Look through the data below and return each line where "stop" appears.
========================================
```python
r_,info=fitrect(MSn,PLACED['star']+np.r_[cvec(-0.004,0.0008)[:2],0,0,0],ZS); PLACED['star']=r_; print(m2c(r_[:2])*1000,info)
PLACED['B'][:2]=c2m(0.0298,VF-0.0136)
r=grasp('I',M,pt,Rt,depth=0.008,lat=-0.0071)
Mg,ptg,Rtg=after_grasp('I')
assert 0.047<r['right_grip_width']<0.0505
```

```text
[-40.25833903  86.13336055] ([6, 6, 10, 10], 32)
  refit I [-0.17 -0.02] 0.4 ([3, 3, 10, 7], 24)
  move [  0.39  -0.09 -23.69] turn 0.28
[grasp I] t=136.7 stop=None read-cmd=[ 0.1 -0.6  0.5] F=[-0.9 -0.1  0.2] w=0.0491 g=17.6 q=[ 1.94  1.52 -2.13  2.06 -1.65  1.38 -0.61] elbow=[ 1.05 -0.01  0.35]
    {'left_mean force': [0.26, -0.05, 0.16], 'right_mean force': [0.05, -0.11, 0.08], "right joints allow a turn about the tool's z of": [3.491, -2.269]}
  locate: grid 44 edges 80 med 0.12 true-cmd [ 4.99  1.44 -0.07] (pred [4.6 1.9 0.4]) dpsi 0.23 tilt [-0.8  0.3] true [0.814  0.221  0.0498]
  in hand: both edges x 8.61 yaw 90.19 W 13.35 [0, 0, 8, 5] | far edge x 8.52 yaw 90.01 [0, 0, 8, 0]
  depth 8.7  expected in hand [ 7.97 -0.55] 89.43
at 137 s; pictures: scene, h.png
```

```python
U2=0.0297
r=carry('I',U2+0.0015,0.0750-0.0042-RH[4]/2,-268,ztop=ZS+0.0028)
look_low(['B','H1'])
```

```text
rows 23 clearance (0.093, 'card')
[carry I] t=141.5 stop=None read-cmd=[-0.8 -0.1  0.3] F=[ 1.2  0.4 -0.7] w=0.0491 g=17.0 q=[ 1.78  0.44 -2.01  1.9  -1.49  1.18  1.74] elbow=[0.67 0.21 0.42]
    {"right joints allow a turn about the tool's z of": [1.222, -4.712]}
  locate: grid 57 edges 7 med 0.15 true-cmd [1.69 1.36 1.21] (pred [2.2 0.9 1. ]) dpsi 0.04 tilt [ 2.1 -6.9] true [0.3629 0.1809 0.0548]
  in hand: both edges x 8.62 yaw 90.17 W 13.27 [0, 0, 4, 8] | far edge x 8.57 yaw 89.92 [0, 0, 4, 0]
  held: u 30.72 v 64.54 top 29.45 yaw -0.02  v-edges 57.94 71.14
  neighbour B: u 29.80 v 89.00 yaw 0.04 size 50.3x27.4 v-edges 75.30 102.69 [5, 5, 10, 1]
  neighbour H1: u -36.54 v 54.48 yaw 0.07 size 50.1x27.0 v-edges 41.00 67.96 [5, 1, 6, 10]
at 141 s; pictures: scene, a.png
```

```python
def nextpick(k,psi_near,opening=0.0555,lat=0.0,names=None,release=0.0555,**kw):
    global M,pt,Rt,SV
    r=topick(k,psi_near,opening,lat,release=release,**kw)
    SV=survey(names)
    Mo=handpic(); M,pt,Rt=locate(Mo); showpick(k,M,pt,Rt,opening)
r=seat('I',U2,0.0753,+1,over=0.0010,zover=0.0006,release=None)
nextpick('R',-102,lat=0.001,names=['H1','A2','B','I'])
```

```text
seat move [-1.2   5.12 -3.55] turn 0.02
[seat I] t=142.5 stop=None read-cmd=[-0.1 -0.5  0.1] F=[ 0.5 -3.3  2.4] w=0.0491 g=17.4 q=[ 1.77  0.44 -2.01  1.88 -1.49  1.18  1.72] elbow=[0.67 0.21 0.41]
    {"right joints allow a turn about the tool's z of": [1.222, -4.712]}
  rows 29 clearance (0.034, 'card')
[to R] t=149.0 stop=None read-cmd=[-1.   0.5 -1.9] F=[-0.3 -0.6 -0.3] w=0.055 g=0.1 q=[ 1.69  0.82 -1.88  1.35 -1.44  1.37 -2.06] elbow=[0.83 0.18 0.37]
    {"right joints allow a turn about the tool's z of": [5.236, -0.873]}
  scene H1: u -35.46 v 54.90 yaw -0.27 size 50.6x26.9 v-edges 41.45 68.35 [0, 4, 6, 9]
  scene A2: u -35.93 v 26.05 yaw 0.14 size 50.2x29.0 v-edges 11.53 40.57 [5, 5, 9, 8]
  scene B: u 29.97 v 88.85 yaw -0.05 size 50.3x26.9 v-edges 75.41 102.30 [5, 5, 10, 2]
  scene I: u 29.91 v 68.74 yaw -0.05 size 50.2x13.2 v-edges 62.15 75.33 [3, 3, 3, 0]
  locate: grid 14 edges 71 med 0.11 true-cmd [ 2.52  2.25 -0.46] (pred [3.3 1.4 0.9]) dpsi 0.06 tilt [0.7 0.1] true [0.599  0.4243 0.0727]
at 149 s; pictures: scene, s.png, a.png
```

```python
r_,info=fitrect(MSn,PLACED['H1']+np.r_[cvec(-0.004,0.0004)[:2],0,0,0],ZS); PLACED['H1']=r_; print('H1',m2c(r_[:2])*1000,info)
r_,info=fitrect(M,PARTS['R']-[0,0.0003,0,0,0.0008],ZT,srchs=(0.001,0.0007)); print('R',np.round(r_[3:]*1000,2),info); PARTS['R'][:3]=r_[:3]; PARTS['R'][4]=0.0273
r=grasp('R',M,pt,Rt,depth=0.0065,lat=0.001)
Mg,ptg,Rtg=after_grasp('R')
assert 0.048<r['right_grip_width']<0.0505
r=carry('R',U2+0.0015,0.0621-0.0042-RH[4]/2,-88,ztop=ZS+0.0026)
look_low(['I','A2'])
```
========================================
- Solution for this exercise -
[grasp I] t=136.7 stop=None read-cmd=[ 0.1 -0.6  0.5] F=[-0.9 -0.1  0.2] w=0.0491 g=17.6 q=[ 1.94  1.52 -2.13  2.06 -1.65  1.38 -0.61] elbow=[ 1.05 -0.01  0.35]
[carry I] t=141.5 stop=None read-cmd=[-0.8 -0.1  0.3] F=[ 1.2  0.4 -0.7] w=0.0491 g=17.0 q=[ 1.78  0.44 -2.01  1.9  -1.49  1.18  1.74] elbow=[0.67 0.21 0.42]
[seat I] t=142.5 stop=None read-cmd=[-0.1 -0.5  0.1] F=[ 0.5 -3.3  2.4] w=0.0491 g=17.4 q=[ 1.77  0.44 -2.01  1.88 -1.49  1.18  1.72] elbow=[0.67 0.21 0.41]
[to R] t=149.0 stop=None read-cmd=[-1.   0.5 -1.9] F=[-0.3 -0.6 -0.3] w=0.055 g=0.1 q=[ 1.69  0.82 -1.88  1.35 -1.44  1.37 -2.06] elbow=[0.83 0.18 0.37]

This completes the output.